NEEDLES, CALIF. -- Sam Kinison, 38, a street preacher turned loud and bawdy stand-up comic, was killed April 10 and his wife was seriously hurt in an automobile accident here.

A spokesman for the California Highway Patrol said Mr. Kinison was killed when a pickup truck swerved into the path of his car and hit it head-on. The 17-year-old driver of the truck was traveling at high speed and went over the double yellow line on two-lane U.S. Highway 95 to pass traffic, police said. The pickup truck driver was arrested, police said.

Mr. Kinison's wife of six days, Malika, 27, was hospitalized with a concussion. A passenger in the truck, an 18-year-old Las Vegas man, was injured and was in stable condition at a Needles hospital.

The Kinisons, who had just returned from a Hawaii honeymoon, were driving to a hotel-casino in Laughlin, Nev., where Mr. Kinison was to open that night.

Known for his primal yowl, Mr. Kinison proclaimed himself a rock-and-roll comedian with his profane, blunt and loudmouthed stage character who screamed his way through topics such as Christ's last words, starvation in Ethiopia and the evils of women.

A role as a high-strung history professor in Rodney Dangerfield's "Back to School" in 1986 paved the way for Kinison's cable television special a year later and guest appearances on "Late Night With David Letterman" and "Saturday Night Live." He starred this season in Fox Broadcasting Co.'s situation comedy "Charlie Hoover," which was canceled. He also recorded a popular version of the song "Wild Thing," which included a music video featuring Jessica Hahn.

Gay and women's groups often complained about his material.

The comedian had a history of drug and alcohol problems and was known for his wild, all-night parties at his Hollywood Hills home in Los Angeles.

Mr.
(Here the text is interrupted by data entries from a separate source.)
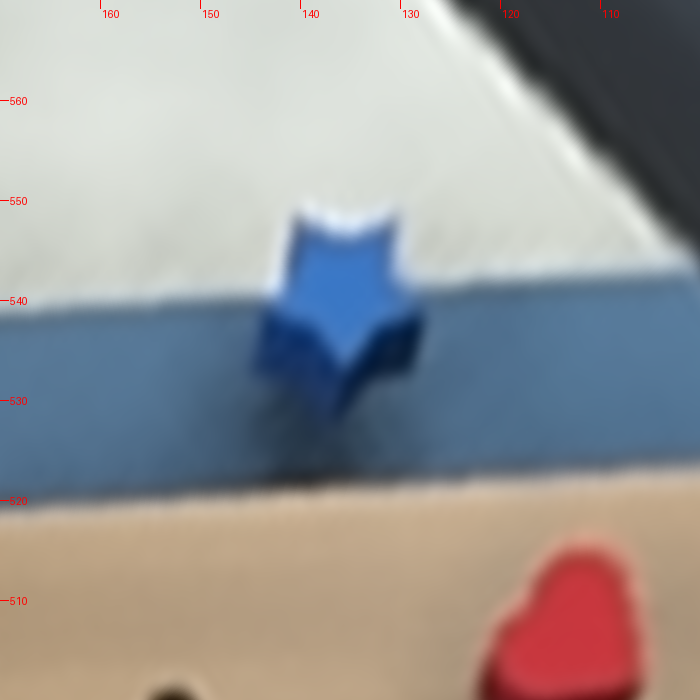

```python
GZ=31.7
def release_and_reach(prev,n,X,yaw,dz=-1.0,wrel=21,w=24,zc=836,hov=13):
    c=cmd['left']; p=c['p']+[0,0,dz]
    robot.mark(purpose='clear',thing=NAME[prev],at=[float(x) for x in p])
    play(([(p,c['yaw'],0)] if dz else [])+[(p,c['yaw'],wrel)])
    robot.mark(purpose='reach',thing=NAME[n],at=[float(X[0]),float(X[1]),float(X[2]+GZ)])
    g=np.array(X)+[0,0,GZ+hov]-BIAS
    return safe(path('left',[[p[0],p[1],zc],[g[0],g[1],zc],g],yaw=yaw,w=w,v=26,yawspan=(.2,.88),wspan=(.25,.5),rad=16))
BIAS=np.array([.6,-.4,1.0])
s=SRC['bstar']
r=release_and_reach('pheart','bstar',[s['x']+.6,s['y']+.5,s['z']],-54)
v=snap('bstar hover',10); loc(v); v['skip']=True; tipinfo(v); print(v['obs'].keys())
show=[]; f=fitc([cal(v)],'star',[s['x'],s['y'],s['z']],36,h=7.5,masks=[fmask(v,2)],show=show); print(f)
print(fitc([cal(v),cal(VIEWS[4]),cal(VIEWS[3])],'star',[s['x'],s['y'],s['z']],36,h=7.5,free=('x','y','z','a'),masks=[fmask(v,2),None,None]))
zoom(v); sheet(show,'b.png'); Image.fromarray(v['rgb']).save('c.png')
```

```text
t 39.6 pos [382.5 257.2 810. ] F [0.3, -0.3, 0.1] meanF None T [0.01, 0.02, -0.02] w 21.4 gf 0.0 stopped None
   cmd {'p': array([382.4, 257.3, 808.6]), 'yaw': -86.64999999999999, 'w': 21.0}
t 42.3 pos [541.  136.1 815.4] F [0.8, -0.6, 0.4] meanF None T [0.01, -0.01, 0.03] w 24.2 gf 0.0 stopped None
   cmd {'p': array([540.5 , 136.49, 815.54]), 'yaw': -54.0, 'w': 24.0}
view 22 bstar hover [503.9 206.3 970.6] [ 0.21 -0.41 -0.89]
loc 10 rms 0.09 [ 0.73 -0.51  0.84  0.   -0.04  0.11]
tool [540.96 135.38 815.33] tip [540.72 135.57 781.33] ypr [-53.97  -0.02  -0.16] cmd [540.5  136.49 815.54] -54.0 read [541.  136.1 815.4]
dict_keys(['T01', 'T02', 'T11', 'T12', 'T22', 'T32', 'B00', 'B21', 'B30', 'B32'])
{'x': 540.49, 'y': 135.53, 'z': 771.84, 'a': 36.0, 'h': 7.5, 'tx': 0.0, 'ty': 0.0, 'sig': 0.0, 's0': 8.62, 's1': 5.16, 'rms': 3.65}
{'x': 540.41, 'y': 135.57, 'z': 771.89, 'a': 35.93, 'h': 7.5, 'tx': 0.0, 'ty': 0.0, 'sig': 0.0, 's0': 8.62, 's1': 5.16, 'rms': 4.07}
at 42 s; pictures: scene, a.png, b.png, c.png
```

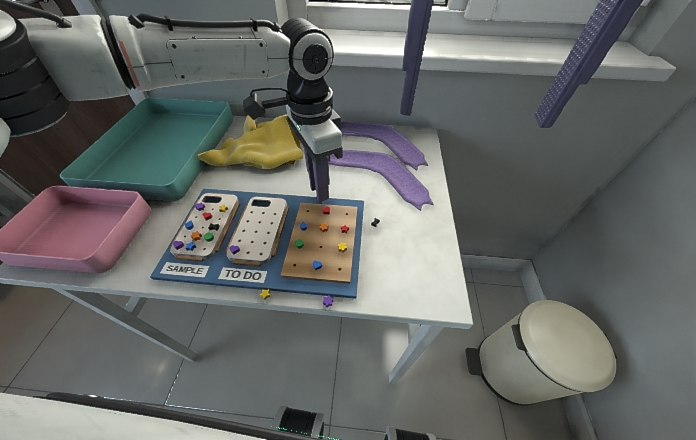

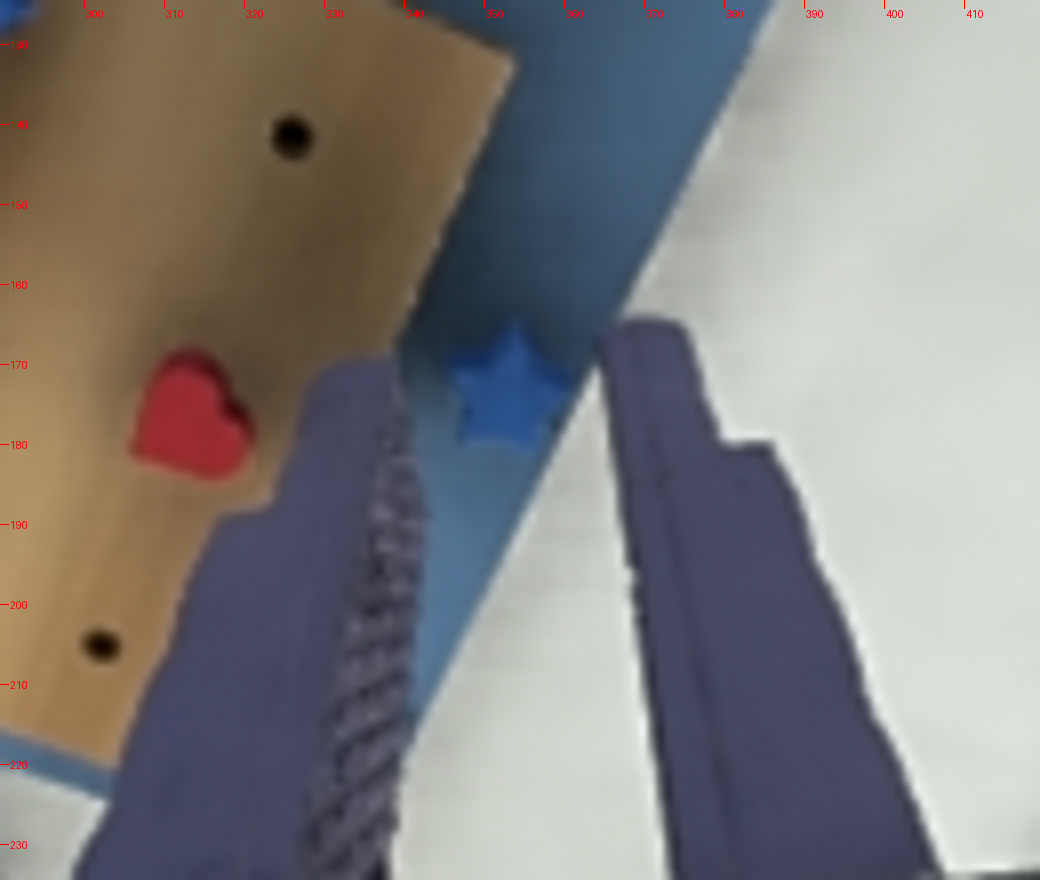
Kinison said he gave up drugs in March 1990 and put his large, round frame on a slimming routine after a doctor warned that he was flirting with heart trouble.
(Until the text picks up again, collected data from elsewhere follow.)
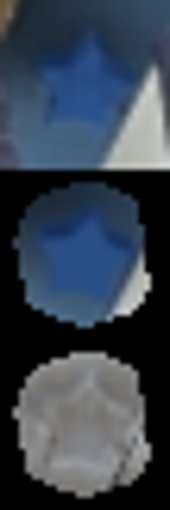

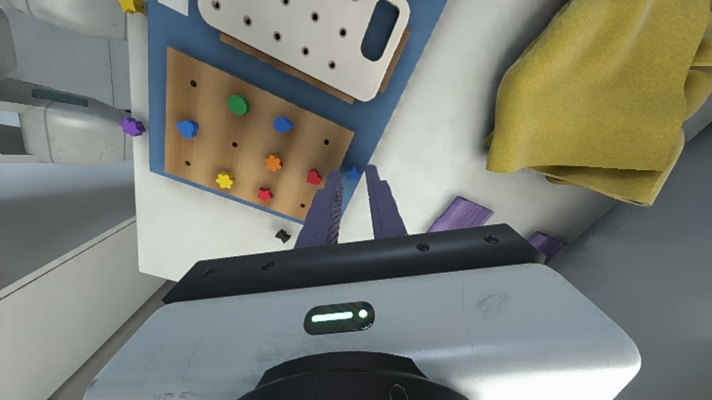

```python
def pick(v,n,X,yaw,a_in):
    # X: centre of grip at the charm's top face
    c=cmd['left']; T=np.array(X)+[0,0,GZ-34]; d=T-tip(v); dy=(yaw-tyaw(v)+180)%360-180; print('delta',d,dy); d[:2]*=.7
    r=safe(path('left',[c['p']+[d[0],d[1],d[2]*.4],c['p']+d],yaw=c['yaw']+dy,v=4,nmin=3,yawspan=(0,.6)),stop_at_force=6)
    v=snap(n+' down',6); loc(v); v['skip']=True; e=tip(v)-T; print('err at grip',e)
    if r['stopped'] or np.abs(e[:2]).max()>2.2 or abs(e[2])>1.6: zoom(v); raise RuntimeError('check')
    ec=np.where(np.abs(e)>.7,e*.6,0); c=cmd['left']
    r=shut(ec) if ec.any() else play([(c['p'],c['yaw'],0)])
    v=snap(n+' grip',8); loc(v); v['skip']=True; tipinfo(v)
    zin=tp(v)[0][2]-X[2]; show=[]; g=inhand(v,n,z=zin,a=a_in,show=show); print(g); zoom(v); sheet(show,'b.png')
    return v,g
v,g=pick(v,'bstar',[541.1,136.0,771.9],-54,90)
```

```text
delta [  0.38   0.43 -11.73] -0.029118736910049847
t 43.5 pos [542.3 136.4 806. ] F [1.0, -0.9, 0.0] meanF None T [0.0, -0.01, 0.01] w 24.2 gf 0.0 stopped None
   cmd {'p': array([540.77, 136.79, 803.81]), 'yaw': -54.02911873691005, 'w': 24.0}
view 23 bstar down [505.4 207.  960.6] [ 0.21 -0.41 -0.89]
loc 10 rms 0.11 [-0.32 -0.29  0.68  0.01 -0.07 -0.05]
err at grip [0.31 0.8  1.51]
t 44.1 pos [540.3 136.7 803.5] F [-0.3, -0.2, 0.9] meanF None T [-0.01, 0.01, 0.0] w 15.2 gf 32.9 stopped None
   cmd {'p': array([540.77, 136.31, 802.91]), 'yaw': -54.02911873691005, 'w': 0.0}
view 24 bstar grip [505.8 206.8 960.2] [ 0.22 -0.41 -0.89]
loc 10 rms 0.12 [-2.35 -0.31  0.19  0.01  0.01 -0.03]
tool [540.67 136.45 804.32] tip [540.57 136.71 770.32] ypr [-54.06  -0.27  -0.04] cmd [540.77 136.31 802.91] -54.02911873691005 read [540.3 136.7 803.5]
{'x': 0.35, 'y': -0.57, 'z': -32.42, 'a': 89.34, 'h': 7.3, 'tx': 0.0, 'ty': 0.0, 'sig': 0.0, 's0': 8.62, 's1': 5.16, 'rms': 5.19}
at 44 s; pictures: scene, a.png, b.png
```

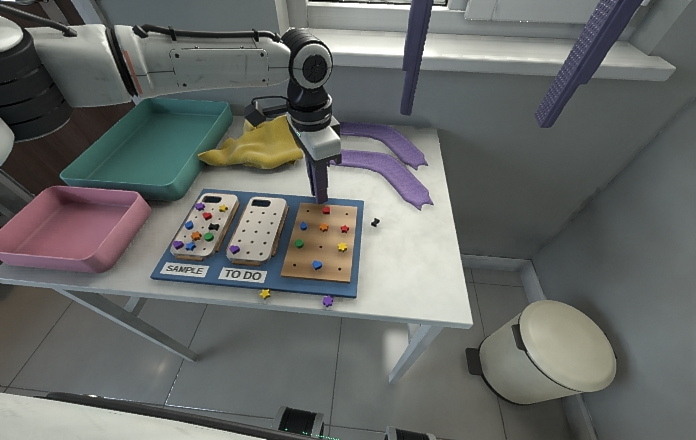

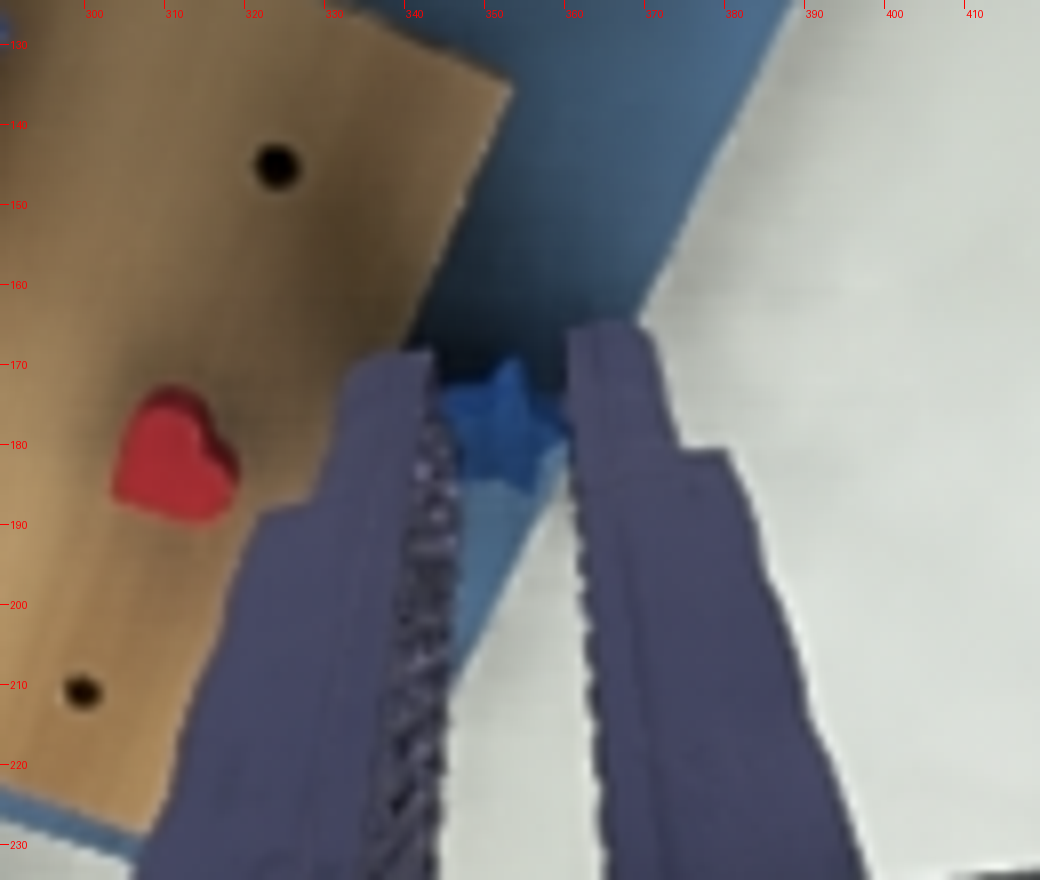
"I'm approaching that time of life where I'm having to accept a little more responsibility than I used to, of course," he said in a 1991 interview. "A lot of the reputation that was perpetrated . . . was blown up a little bit out of proportion."
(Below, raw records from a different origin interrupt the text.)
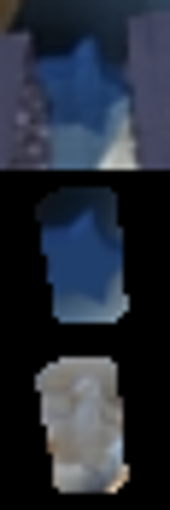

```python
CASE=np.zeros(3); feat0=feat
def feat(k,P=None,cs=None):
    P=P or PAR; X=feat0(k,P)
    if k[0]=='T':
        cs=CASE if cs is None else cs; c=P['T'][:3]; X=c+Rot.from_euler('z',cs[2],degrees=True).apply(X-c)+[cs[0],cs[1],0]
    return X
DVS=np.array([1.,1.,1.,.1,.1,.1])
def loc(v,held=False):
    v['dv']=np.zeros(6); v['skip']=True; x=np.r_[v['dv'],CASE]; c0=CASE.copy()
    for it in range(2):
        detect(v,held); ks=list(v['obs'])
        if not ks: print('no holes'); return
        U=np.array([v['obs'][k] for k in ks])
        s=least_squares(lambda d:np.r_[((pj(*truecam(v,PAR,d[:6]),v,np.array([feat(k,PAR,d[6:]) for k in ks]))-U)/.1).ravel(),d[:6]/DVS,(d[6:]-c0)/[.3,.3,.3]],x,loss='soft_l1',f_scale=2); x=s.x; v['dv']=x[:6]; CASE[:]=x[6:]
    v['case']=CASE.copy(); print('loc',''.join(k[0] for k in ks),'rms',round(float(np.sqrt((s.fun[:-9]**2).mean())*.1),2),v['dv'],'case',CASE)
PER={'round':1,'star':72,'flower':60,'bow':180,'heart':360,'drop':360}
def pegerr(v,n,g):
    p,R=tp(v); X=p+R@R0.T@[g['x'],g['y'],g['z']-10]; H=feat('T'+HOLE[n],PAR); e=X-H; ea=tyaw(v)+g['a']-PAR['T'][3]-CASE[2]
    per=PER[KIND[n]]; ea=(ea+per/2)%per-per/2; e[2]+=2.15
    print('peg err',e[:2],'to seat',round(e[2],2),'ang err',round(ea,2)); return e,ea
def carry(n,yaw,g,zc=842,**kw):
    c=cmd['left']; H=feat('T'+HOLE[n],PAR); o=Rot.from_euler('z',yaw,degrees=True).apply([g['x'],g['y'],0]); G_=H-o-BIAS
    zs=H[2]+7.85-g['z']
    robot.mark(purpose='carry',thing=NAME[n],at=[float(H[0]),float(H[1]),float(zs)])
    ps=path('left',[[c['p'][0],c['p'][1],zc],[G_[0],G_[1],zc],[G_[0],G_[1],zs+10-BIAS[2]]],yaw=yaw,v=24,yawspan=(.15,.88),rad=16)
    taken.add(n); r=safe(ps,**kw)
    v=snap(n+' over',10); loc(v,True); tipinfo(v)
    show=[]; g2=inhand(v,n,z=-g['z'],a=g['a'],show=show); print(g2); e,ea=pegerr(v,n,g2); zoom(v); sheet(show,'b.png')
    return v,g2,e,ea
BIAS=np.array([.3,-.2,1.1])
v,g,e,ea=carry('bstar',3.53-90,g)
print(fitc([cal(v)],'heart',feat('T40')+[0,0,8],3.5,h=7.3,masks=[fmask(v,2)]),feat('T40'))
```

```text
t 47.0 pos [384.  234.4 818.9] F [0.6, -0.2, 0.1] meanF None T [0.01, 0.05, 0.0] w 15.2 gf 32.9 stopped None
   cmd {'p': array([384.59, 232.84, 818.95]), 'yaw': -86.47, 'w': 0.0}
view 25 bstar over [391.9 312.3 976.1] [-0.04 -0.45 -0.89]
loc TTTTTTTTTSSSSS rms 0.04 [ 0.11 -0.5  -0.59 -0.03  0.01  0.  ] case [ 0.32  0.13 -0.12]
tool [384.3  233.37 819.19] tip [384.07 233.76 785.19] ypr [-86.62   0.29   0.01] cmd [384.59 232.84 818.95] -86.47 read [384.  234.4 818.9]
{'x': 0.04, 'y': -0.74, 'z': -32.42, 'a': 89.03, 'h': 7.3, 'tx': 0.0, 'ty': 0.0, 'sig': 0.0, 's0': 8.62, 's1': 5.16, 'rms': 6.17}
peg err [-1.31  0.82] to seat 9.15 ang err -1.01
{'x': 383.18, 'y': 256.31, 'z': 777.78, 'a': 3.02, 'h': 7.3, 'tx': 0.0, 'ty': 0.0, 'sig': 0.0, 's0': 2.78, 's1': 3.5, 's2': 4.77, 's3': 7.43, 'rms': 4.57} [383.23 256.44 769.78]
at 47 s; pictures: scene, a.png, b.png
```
Mr. Kinison was born in Peoria, Ill., into a family of Pentecostal preachers. He was enrolled for a year at Pinecrest Bible Training Center in Upstate New York.

When his father died in 1970, he became a traveling evangelist, an occupation he likened to working comedy clubs. He later said he lacked the zest to succeed as a minister.

As a freshly divorced 23-year-old evangelist, he decided to drop his ministry and leave Peoria. In 1978, Mr. Kinison found his true calling -- as a stand-up comedian. After foundering at a Houston comedy club, he found work at the Comedy Store in Los Angeles.

He once explained his manic comedic style by saying, "What happened is, the longer I stayed in L.A., the more bitter I got, and I cut to the truth."